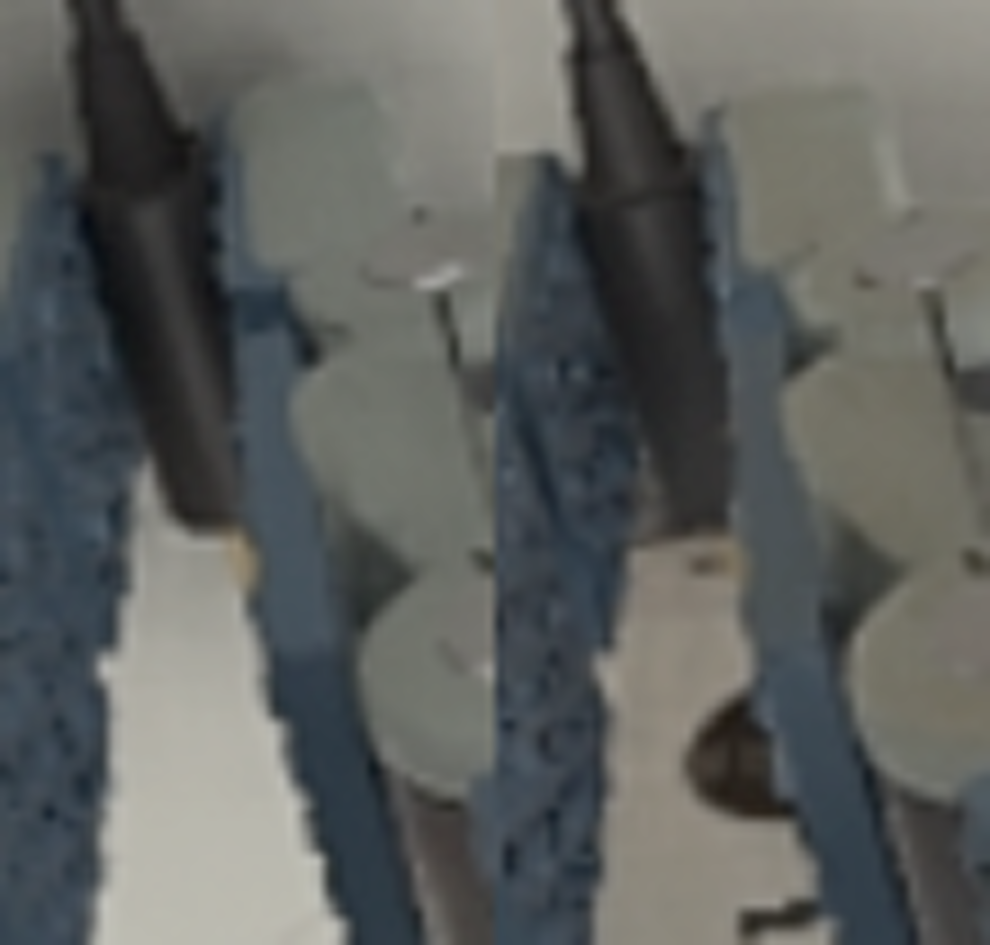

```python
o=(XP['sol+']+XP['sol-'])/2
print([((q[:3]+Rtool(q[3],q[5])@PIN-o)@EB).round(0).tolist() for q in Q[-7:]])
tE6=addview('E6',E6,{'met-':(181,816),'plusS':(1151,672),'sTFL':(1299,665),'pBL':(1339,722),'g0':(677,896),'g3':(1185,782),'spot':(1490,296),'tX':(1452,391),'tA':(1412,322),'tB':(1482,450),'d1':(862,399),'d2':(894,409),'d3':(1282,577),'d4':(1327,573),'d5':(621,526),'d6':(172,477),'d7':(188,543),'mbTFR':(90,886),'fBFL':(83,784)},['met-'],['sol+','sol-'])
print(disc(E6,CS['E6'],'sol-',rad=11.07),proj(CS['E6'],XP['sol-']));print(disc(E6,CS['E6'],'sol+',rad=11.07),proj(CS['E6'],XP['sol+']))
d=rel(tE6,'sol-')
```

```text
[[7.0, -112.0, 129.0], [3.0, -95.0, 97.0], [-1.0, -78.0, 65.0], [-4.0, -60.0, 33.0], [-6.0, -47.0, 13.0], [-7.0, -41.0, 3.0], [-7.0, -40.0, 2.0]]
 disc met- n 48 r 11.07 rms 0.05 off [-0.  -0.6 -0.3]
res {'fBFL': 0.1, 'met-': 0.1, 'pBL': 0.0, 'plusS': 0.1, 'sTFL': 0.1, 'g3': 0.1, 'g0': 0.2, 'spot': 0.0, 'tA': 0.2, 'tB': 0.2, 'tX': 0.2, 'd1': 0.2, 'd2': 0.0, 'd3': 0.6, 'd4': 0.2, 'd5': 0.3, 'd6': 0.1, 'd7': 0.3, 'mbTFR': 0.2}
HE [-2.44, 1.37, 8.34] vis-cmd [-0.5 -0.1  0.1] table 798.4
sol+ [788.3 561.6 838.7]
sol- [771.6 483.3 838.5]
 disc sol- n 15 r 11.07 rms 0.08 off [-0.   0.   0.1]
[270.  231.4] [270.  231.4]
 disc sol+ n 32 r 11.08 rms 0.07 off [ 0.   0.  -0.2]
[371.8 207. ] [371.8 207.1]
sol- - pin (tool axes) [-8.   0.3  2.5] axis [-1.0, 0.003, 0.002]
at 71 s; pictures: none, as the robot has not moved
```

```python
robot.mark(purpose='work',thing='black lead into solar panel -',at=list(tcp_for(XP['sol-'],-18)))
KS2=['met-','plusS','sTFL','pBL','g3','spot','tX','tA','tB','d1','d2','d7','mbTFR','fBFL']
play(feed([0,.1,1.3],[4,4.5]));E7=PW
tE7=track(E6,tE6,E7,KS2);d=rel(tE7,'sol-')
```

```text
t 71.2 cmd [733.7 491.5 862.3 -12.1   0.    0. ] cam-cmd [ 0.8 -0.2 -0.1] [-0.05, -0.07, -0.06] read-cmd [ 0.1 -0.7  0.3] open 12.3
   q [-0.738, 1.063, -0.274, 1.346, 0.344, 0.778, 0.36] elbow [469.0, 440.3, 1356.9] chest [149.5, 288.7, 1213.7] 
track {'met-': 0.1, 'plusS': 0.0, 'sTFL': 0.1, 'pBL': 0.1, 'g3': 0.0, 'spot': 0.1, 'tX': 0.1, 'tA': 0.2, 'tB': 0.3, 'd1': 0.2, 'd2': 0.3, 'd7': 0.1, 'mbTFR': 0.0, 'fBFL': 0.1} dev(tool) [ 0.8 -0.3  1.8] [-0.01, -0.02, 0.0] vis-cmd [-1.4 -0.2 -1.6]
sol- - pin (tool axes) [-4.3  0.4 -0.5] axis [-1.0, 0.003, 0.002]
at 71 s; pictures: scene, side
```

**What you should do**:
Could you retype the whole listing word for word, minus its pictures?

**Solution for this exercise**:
```python
o=(XP['sol+']+XP['sol-'])/2
print([((q[:3]+Rtool(q[3],q[5])@PIN-o)@EB).round(0).tolist() for q in Q[-7:]])
tE6=addview('E6',E6,{'met-':(181,816),'plusS':(1151,672),'sTFL':(1299,665),'pBL':(1339,722),'g0':(677,896),'g3':(1185,782),'spot':(1490,296),'tX':(1452,391),'tA':(1412,322),'tB':(1482,450),'d1':(862,399),'d2':(894,409),'d3':(1282,577),'d4':(1327,573),'d5':(621,526),'d6':(172,477),'d7':(188,543),'mbTFR':(90,886),'fBFL':(83,784)},['met-'],['sol+','sol-'])
print(disc(E6,CS['E6'],'sol-',rad=11.07),proj(CS['E6'],XP['sol-']));print(disc(E6,CS['E6'],'sol+',rad=11.07),proj(CS['E6'],XP['sol+']))
d=rel(tE6,'sol-')
```

```text
[[7.0, -112.0, 129.0], [3.0, -95.0, 97.0], [-1.0, -78.0, 65.0], [-4.0, -60.0, 33.0], [-6.0, -47.0, 13.0], [-7.0, -41.0, 3.0], [-7.0, -40.0, 2.0]]
 disc met- n 48 r 11.07 rms 0.05 off [-0.  -0.6 -0.3]
res {'fBFL': 0.1, 'met-': 0.1, 'pBL': 0.0, 'plusS': 0.1, 'sTFL': 0.1, 'g3': 0.1, 'g0': 0.2, 'spot': 0.0, 'tA': 0.2, 'tB': 0.2, 'tX': 0.2, 'd1': 0.2, 'd2': 0.0, 'd3': 0.6, 'd4': 0.2, 'd5': 0.3, 'd6': 0.1, 'd7': 0.3, 'mbTFR': 0.2}
HE [-2.44, 1.37, 8.34] vis-cmd [-0.5 -0.1  0.1] table 798.4
sol+ [788.3 561.6 838.7]
sol- [771.6 483.3 838.5]
 disc sol- n 15 r 11.07 rms 0.08 off [-0.   0.   0.1]
[270.  231.4] [270.  231.4]
 disc sol+ n 32 r 11.08 rms 0.07 off [ 0.   0.  -0.2]
[371.8 207. ] [371.8 207.1]
sol- - pin (tool axes) [-8.   0.3  2.5] axis [-1.0, 0.003, 0.002]
at 71 s; pictures: none, as the robot has not moved
```

```python
robot.mark(purpose='work',thing='black lead into solar panel -',at=list(tcp_for(XP['sol-'],-18)))
KS2=['met-','plusS','sTFL','pBL','g3','spot','tX','tA','tB','d1','d2','d7','mbTFR','fBFL']
play(feed([0,.1,1.3],[4,4.5]));E7=PW
tE7=track(E6,tE6,E7,KS2);d=rel(tE7,'sol-')
```

```text
t 71.2 cmd [733.7 491.5 862.3 -12.1   0.    0. ] cam-cmd [ 0.8 -0.2 -0.1] [-0.05, -0.07, -0.06] read-cmd [ 0.1 -0.7  0.3] open 12.3
   q [-0.738, 1.063, -0.274, 1.346, 0.344, 0.778, 0.36] elbow [469.0, 440.3, 1356.9] chest [149.5, 288.7, 1213.7] 
track {'met-': 0.1, 'plusS': 0.0, 'sTFL': 0.1, 'pBL': 0.1, 'g3': 0.0, 'spot': 0.1, 'tX': 0.1, 'tA': 0.2, 'tB': 0.3, 'd1': 0.2, 'd2': 0.3, 'd7': 0.1, 'mbTFR': 0.0, 'fBFL': 0.1} dev(tool) [ 0.8 -0.3  1.8] [-0.01, -0.02, 0.0] vis-cmd [-1.4 -0.2 -1.6]
sol- - pin (tool axes) [-4.3  0.4 -0.5] axis [-1.0, 0.003, 0.002]
at 71 s; pictures: scene, side
```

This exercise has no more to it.